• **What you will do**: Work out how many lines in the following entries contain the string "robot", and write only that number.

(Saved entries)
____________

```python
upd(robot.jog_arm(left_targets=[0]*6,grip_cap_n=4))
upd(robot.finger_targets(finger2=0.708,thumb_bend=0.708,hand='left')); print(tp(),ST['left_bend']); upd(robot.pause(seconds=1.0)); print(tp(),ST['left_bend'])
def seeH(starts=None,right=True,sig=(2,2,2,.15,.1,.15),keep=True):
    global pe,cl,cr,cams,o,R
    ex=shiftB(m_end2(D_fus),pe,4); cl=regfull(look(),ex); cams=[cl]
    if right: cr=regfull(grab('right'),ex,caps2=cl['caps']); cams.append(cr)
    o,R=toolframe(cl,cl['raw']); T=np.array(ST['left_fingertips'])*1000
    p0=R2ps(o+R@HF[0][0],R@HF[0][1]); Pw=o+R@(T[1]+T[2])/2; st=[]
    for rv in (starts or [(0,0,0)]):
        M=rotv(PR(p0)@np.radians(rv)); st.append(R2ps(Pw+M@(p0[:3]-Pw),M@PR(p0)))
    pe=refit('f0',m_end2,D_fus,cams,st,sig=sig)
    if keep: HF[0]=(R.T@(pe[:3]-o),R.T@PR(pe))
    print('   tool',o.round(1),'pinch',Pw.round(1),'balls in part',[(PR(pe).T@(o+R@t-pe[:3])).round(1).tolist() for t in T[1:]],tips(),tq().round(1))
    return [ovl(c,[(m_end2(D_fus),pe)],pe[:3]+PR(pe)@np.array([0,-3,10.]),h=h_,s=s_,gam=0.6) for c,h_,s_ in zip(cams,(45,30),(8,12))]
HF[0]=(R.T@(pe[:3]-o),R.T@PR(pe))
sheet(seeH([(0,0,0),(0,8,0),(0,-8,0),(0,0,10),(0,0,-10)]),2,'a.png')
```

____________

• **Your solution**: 2